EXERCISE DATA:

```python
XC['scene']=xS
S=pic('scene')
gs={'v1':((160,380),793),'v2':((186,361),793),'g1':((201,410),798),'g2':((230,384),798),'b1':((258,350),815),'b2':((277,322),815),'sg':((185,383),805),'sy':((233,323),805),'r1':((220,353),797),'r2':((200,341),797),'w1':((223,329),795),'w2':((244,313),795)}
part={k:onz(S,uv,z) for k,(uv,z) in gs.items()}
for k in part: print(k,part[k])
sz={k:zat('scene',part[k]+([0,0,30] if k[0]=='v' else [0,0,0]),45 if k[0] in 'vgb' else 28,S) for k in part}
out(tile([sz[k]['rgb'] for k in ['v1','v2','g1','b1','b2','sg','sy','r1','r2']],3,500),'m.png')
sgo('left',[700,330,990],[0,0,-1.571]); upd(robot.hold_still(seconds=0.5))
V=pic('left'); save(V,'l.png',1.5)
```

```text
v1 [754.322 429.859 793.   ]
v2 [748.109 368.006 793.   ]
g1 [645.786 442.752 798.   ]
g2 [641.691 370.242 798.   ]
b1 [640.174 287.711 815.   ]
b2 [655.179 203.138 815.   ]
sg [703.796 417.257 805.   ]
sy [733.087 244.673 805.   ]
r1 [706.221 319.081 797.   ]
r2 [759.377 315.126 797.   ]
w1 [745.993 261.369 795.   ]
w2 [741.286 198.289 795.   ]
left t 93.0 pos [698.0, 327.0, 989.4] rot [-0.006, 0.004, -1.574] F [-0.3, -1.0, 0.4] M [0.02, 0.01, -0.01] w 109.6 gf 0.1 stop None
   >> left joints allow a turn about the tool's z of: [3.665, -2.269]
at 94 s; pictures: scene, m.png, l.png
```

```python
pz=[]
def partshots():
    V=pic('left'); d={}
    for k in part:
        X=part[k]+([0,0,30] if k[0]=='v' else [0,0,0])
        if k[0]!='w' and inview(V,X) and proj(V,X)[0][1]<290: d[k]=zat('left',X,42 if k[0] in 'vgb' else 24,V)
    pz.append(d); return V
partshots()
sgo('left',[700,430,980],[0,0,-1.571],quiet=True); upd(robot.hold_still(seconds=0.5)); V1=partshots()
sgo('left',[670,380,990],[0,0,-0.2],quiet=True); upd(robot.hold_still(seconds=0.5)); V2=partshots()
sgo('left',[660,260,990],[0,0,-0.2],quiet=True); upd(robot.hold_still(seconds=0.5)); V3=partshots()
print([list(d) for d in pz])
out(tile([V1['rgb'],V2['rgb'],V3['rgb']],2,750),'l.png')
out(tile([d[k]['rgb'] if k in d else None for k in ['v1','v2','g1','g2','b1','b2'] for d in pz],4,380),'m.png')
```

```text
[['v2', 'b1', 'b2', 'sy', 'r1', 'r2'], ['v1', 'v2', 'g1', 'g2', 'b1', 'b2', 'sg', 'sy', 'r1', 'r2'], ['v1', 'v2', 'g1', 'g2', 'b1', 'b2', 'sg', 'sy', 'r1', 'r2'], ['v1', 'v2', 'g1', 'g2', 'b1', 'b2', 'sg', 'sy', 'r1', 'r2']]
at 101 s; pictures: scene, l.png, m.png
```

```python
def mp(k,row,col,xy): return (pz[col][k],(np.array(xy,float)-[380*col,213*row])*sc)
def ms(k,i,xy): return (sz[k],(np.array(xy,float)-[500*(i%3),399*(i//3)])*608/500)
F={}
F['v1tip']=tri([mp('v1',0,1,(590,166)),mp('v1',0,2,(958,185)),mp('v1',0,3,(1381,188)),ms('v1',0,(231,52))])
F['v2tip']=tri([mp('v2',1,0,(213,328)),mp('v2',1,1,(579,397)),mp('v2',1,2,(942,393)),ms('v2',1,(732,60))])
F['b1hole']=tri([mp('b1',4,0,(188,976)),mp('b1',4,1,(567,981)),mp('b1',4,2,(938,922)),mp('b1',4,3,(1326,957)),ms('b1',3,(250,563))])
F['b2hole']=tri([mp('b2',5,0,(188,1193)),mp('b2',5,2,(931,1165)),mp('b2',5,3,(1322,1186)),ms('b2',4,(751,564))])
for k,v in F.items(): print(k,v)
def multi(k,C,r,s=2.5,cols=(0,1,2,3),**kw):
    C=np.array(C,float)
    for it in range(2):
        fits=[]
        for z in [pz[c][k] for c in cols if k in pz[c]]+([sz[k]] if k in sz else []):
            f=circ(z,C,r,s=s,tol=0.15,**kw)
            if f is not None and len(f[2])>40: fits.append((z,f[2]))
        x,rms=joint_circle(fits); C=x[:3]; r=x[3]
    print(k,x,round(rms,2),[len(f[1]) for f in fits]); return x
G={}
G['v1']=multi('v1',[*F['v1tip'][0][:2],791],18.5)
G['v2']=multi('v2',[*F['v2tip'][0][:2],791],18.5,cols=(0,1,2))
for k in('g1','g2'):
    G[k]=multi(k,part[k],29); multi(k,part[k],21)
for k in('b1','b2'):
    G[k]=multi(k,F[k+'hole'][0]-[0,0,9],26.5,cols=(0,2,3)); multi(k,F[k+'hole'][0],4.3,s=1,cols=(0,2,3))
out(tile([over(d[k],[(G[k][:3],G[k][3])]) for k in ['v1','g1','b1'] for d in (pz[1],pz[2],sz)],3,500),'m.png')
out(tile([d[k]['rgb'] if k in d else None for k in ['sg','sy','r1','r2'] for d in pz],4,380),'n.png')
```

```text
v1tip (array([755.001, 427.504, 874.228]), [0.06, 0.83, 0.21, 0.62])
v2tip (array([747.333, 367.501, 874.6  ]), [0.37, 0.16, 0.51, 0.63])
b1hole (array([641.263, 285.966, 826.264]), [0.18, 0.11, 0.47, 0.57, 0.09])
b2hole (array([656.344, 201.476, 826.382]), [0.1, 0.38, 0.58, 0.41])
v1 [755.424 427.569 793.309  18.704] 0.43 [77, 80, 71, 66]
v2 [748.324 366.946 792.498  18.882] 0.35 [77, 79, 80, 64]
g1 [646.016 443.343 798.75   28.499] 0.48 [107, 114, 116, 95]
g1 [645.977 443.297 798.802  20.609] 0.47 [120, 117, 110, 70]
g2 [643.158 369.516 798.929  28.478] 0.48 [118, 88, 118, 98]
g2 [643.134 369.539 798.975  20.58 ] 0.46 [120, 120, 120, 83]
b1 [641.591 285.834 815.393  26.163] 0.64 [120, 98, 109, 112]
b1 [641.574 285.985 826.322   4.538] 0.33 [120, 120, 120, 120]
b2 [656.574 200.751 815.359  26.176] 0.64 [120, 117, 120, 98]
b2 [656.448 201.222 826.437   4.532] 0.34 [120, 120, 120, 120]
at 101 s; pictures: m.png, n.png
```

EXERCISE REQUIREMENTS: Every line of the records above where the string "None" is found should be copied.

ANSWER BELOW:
left t 93.0 pos [698.0, 327.0, 989.4] rot [-0.006, 0.004, -1.574] F [-0.3, -1.0, 0.4] M [0.02, 0.01, -0.01] w 109.6 gf 0.1 stop None
out(tile([d[k]['rgb'] if k in d else None for k in ['v1','v2','g1','g2','b1','b2'] for d in pz],4,380),'m.png')
            if f is not None and len(f[2])>40: fits.append((z,f[2]))
out(tile([d[k]['rgb'] if k in d else None for k in ['sg','sy','r1','r2'] for d in pz],4,380),'n.png')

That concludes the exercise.